IF YOU GO

Epicurean Hotel

1207 South Howard Ave., Tampa, Fla., epicureanhotel.com/.

In the past, the Tampa Bay region hasn’t been high on a foodie’s travel bucket list.

Sure, there are some tasty Cuban sandwiches in Tampa and fresh grouper in restaurants along the Gulf of Mexico.

But cutting-edge culinary trends haven’t surfaced here — until now.

The Epicurean Hotel, a $35 million, 137-room hotel, opened earlier this month. The entire concept revolves around food: There’s an 80-seat restaurant, patisserie, culinary theater, wine store, rooftop bar and cooking classes in a theater that looks like it’s a Food Network set. While a vacation centered around food is nothing new in Napa wine country, rustic Vermont or romantic Tuscany, it’s a fresh idea in Florida.

Guests have personal pantries in their rooms stocked with gourmet goodies, including chocolate and sea salt caramels, prosciutto, goat cheese and bottles of wine — including a handout that explains which wines go best with each snack.

The decor is also food-themed. Paintings of fruit grace the walls, cookbooks line bookshelves in the lobby and pillows on the hotel beds depict utensils. An 8-foot-high knife and fork rest in a corner and in a hallway, two vertical, living herb gardens are a lush addition.

Even the hotel’s employees, who have dubbed themselves “Epicureans,” feel like they have a culinary responsibility.

“They are lovers of food and wine and will curate the experience for our guests,” said Joe Collier, president of Mainsail Lodging and Development Group.

The Tampa-based Mainsail partnered with the owner of the city’s best-known restaurant — Bern’s Steak House — to develop the boutique Epicurean hotel. Bern’s is across the street from The Epicurean, and Collier said that he expects guests to eat at the restaurant, drink at the hotel’s bar, sleep at the hotel, then enjoy other food-related activities the following day.

Bern’s, which was opened in Tampa in 1956 by Bern Laxer and is now owned by his son, David Laxer, boasts one of the largest wine lists of any restaurant in the world. TV chef Rachael Ray named it the best steak house in the U.S., and Wine Spectator Magazine has given it a “Grand Award” each year since 1981.

The restaurant’s expertise in wine will be shared across the street in the hotel, where a wine and spirits store is nestled on the first floor. It’s next to the culinary theater, which already has a calendar of events ranging from “The Universe of Krug Champagne” to “Tea and Chocolate Pairing.”

“Education and culinary growth have always been a big part of my family,” said Laxer.

Classes aren’t only for hotel guests, and neither is the rooftop bar, with its views of downtown Tampa.

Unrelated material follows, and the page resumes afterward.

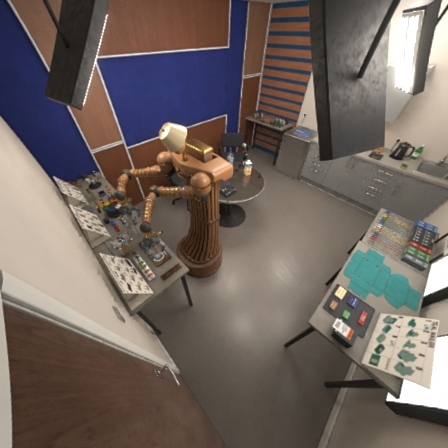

During the opening party, the city’s movers and shakers sipped champagne and cheered when The Epicurean’s executive chef Chad Johnson sautéed a slab of steak on the culinary theater’s Viking stovetop. (The hotel restaurant also has a second, massive Viking stove, which cost $175,000).

Meanwhile, throughout the hotel, workers busily placed flatscreen TVs in rooms, wheeled pallets of doors into the spa and unwrapped chaise lounges on a patio deck. Only about 35 rooms were open at the kickoff, but Norwood Smith, Mainsail’s vice president of sales and marketing, said more rooms are coming on line every day. The hotel is booked solid for New Year’s Eve, he said.

The hotel is part of Marriott International’s Autograph Collection, and has a ballroom and space for weddings or business meetings. Room prices range from $200-$300 a night.

The patisserie will be open by mid-January, the spa will do business by the beginning of February, and a lavish grand opening party with celebrity chef Norman Van Aken is scheduled for Jan. 17-19.